Features Myanmar Financials

Investor interest grows as Yangon Stock Exchange opens to foreigners

11, Mar. 2020

Local investors in Myanmar scan share prices on an electric signboard at the Yangon Stock Exchange in Yangon on Feb. 10, 2020. (NNA)
Local investors in Myanmar scan share prices on an electric signboard at the Yangon Stock Exchange in Yangon on Feb. 10, 2020. (NNA)

By Mami Saito

YANGON, NNA - The long-awaited liberalization of trading to foreigners at the Yangon Stock Exchange (YSX) on March 20 has sparked interest among investors anticipating better stock performance.

On Tuesday, financial institutions in Myanmar began to accept foreign applications for brokerage accounts to trade at the YSX, the country's first stock exchange that was launched in March 2016.

The participation of foreign investors is expected to vitalize the stock market in Myanmar where share prices have remained sluggish because only locals and Myanmar-owned companies were allowed to trade in the past four years.

Also, only five companies are listed on the bourse. They include First Myanmar Investment Public Co., a subsidiary of Serge Pun & Associates Group, and Myanmar Thilawa SEZ Holdings Public Ltd., which is developing the Thilawa Special Economic Zone on the outskirts of Yangon.

The other three are Myanmar Citizens Bank Ltd, First Private Bank Ltd.and TMH Telecom Public Co. Ever Flow River Public Co., a major local logistics service provider, will be the sixth company to be listed on March 20.

Yangon Stock Exchange Joint Venture Co., the operator of the exchange, was established under a joint venture by the Myanmar Economic Bank, Japan's Daiwa Institute of Research Ltd. and Japan Exchange Group Inc. (JPX).

The Securities and Exchange Commission (SEC) of Myanmar has stated that foreign individuals and locally-registered companies would be allowed to invest up to 35 percent in listed shares. The cap is necessary to ensure that local companies do not lose their registration required for them to be listed.

Hideki Matsushita, 55, a Japanese resident living in Yangon, became the first foreigner to open an account at the Myanmar Securities Exchange Centre (MSEC), a local subsidiary of Japan's Daiwa Securities Group Inc.

Matsushita, chief operating officer of Yangon-based Tokio Investment Co., said he will invest the company's funds in listed shares as he has confidence in the growth of Myanmar.

Matsushita, who has seen Myanmar's seven-year civilian rule, said, "The opening of the stock market to foreigners will help draw foreign investors' attention to Myanmar. We'd like to hold shares over a long period and contribute to Myanmar's economic growth."
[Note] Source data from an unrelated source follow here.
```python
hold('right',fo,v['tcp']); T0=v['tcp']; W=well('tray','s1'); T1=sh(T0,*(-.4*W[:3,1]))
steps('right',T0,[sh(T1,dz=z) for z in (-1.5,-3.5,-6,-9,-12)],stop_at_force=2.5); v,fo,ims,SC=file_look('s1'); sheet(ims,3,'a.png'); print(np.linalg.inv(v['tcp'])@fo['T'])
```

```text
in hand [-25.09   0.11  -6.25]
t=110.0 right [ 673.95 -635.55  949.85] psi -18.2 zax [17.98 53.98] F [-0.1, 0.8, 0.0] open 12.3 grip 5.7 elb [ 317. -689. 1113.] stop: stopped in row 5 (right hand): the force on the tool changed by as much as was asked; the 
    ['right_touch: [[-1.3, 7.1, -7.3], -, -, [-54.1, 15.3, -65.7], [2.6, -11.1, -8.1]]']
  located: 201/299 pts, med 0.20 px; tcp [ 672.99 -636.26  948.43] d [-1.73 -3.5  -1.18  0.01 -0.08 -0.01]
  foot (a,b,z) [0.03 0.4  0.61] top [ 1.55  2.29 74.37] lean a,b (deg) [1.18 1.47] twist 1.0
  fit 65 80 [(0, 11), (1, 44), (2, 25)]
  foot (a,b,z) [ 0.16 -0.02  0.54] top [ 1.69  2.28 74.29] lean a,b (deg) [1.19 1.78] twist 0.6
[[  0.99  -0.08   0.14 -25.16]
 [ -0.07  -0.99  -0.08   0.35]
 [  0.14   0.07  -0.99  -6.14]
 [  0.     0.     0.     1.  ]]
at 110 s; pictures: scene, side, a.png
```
Hideki Matsushita (L) is the first foreigner to open a securities account at the Myanmar Securities Exchange Centre in Yangon on March 10. 2020. (NNA)
Hideki Matsushita (L) is the first foreigner to open a securities account at the Myanmar Securities Exchange Centre in Yangon on March 10. 2020. (NNA)

A Myanmar investor said foreign participation especially from China will likely push up share prices. He believes Chinese investors will trade actively once the threat of the coronavirus outbreak gets under control.
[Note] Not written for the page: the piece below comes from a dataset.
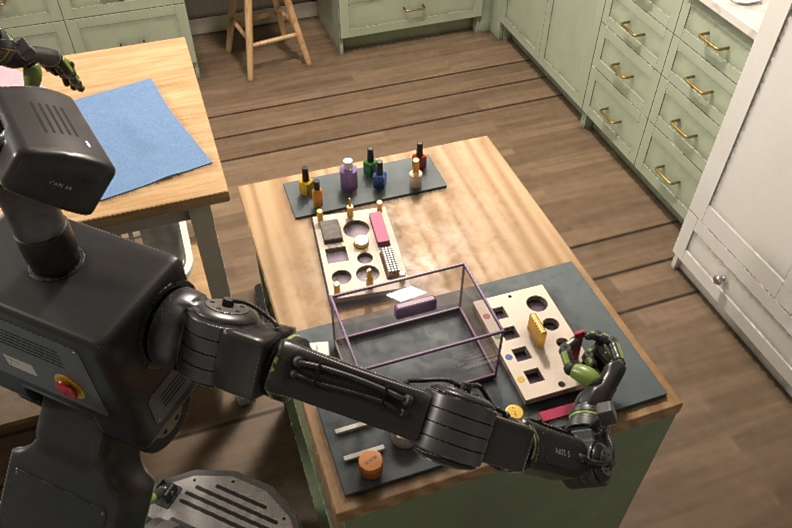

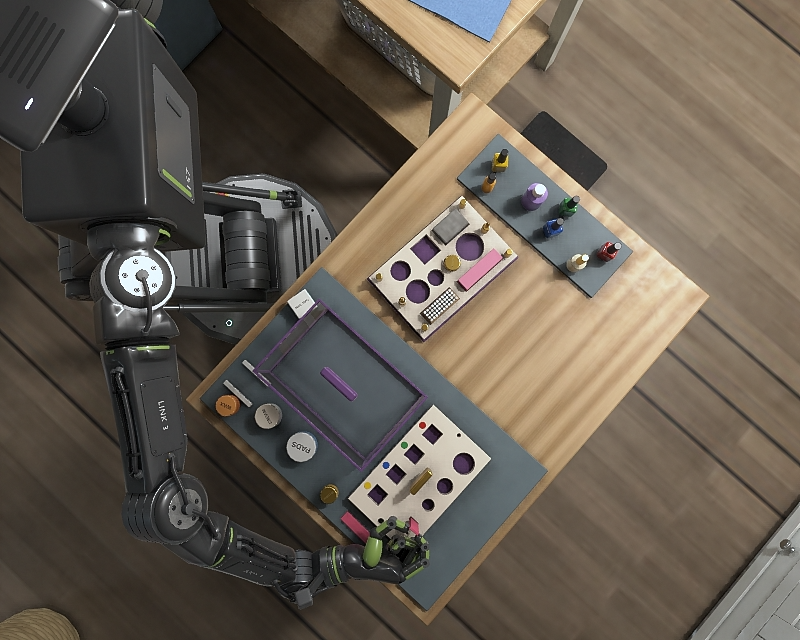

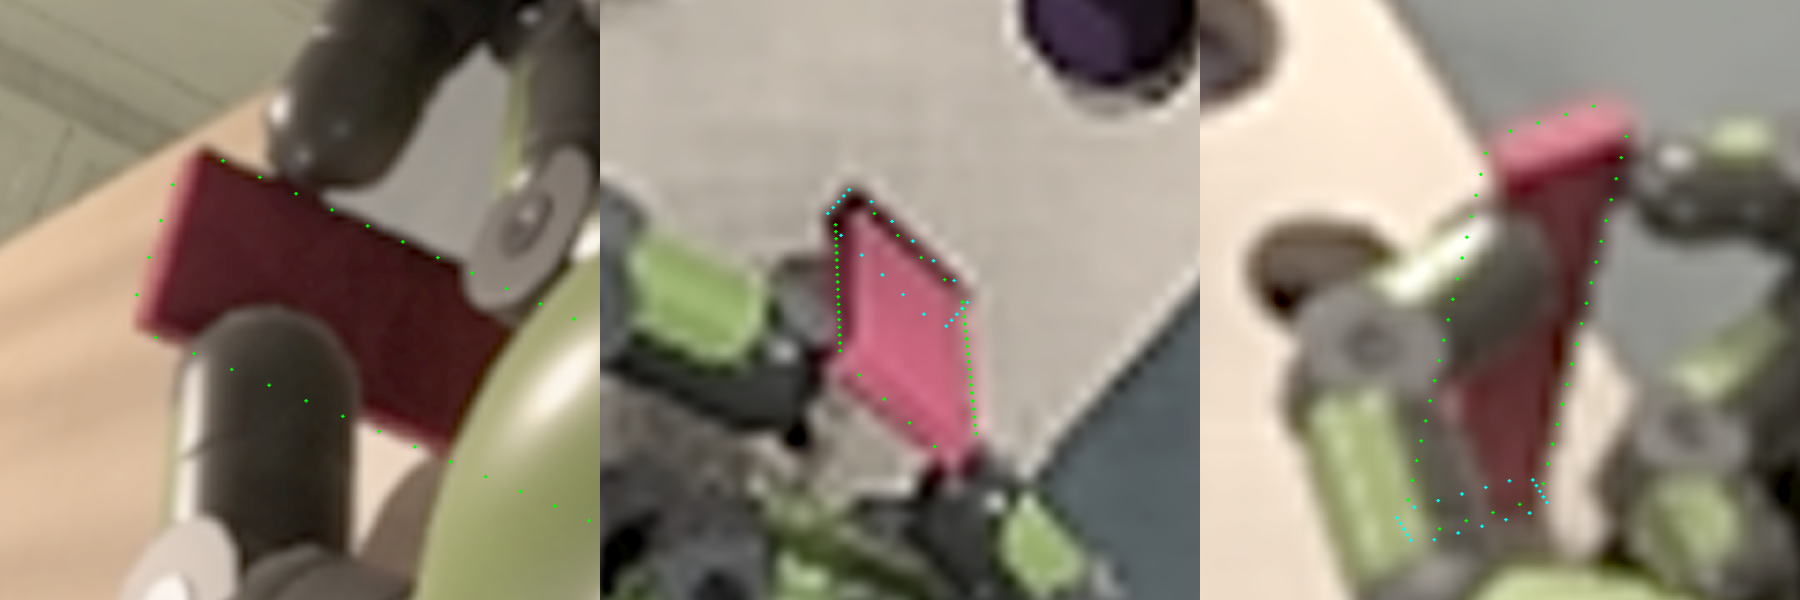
Welcoming the liberalization, MSEC Managing Director Takashi Yamaguchi said the move "will undoubtedly give a boost to the market." His company noted that about 50 to 60 potential foreign customers have indicated interest.

Currently, Myanmar investors hold some 40,000 securities accounts at six brokerages operating in the Southeast Asian country. This includes MSEC, the only brokerage affiliated with Japanese companies as well as a major local bank.

A foreign investor will be allowed to hold one account only. Non-residents will be required to visit Myanmar to go through the necessary procedures to open an account.

Most securities companies can issue a letter of recommendation immediately. However, there are concerns whether banks could play their part in processing fast enough.

MYNPIX, YSX's key index, came down 0.71 percent to 476.70 on Tuesday - in step with the regional downtrend following jitters over the oil price war.